Kate J.M. Baker claps. Dreher gets defensive:

I wrote the other day about how a gay culture of promiscuity is a “culture of death.” This is a heterosexual version of the same. It is a culture of spiritual death. I see one of my primary jobs as a father as raising my sons and my daughter to hate this culture, and to resist it, mostly by learning to love what is good, true, and beautiful. Nothing — nothing — about the hook-up culture is good, true, or beautiful.

Maggie Gallagher waves a study suggesting that women prefer hookups much less than men do. David French, in a defense of Nathan Harden’s Sex and God at Yale against critiques by Hanna and Nora Caplan-Bricker, is on the same page as Maggie and Dreher:

One has to be willfully blind to believe that men and women approach sex on the same terms.

Sure, there are some women who sleep around with gusto and some men who just want to settle down, but to believe that there aren’t profound differences in the way men and women experience the world is to live in a fairy land. If Ms. Rosin and Ms. Caplan-Bricker want to see the true fruits of the sexual revolution, I suggest that they get out just a bit more — out of the world of wealth and privilege (which can absorb a multitude of sins) and into the working-class world of skyrocketing illegitimacy, generational fatherlessness, and deepening poverty. … Ask a woman working two jobs to provide for three kids by two different deadbeat dads if the hook-up culture has empowered her.


Tue Sep 11, 2012 – 10:25am:

A reader quotes David French from our previous post:

Ask a woman working two jobs to provide for three kids by two different deadbeat dads if the hook-up culture has empowered her.

Nothing in hookup culture prevents the use of birth control.  The root causes of generational fatherlessness and poverty are more about lack of comprehensive sex education in schools and access to health care, ie, birth control.  Yet why am I not surprised that the same cultural conservatives who decry sexually liberated behavior also oppose anything but abstinence-only programs and try to defund Planned Parenthood?  Opposition to sexual freedom is all about the rear-guard action of cultural conservatives unable to adapt to modernity.

Another writes:

Rod Dreher doubled down on his belief that gay promiscuity is a “culture of death” by saying that the heterosexual “hook-up” culture is also part of a “culture of death.” He brought up his daughters and how he’s trying to raise them to be, I guess, virgins till they’re married. I’m also the father of two girls, and I see youthful sexual adventure as normal healthy exploration of this beautiful world – finding out what their bodies do, trying out relationships and especially trying out sex without relationships.

I don’t want my girls to become self-destructive with compulsive, dark, promiscuous sex. But I also don’t want them to marry as virgins and find out they’re completely incompatible with their husbands.
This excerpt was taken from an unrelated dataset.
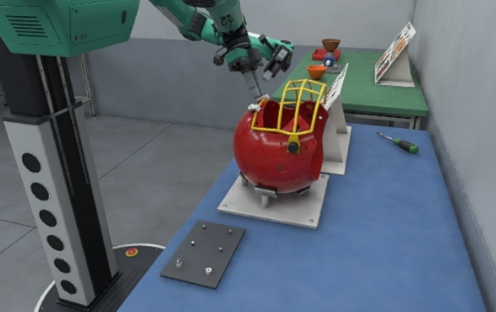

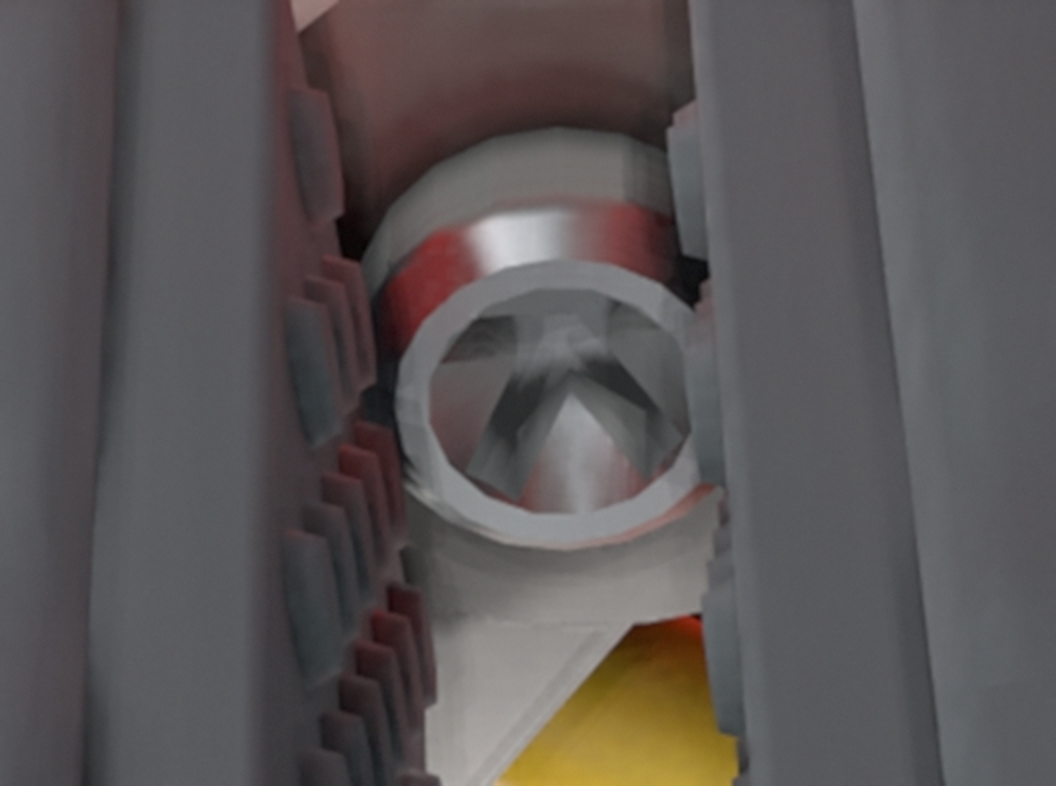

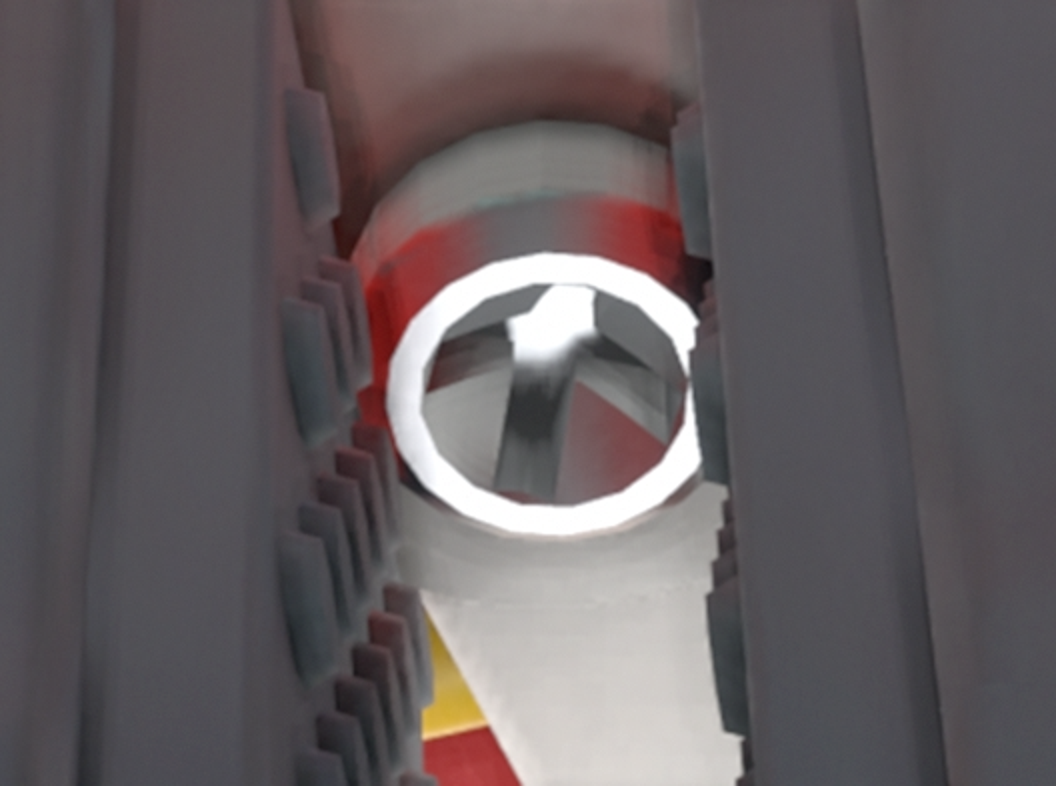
It’s so normal and healthy to explore sex as a young person that it seems weird and life-denying and actually kind of perverted to abstain completely. I know some people find happiness and security in a difficult virtue. But it’s mostly the phrase that keeps sticking in my craw – culture of death. Culture of death? Sex is the foundation of life!

Another is also animated over the phrase:

Gay culture is the “culture of death”?  Conservatives like Dreher spend most of their time insisting that gays cannot participate in traditions like marriage, while then turning around and lamenting the iniquity of gays who won’t settle down. You can’t lambast people for not making the choices you would deny them or not accept.  Conservatives have the power to promote monogamy and commitment in the gay community by simply allowing gay people to get married (which they’re going to do whether anyone recognizes it or not) and not being huge assholes about it.  Calling out the promiscuity of parts of the gay community while refusing to recognize the monogamous inclinations of so many other gay men is just dishonest.  Refusing gays marriage in their culture, and then complaining that not enough gay men get married is ridiculous.  They can’t have it both ways.

Another:

About all this hookup culture stuff: I just don’t get it. When was this magical time when nobody was having sex except when they were in love? Was it in the ’60s, during the “Summer of Love”? Probably not. Was it in the ’70s, when cocaine was everywhere and HIV was nowhere? Not exactly. Was it in the ’80s, the days of hair metal and still more cocaine and clothes so overtly sexualized that they’re a joke now? (I mean, I wouldn’t have had sex with anyone with that hair, but it didn’t seem to bother them then at all.) So it must have been the ’90s, when Ecstasy set off a new generation of ravers obsessed with physical pleasure.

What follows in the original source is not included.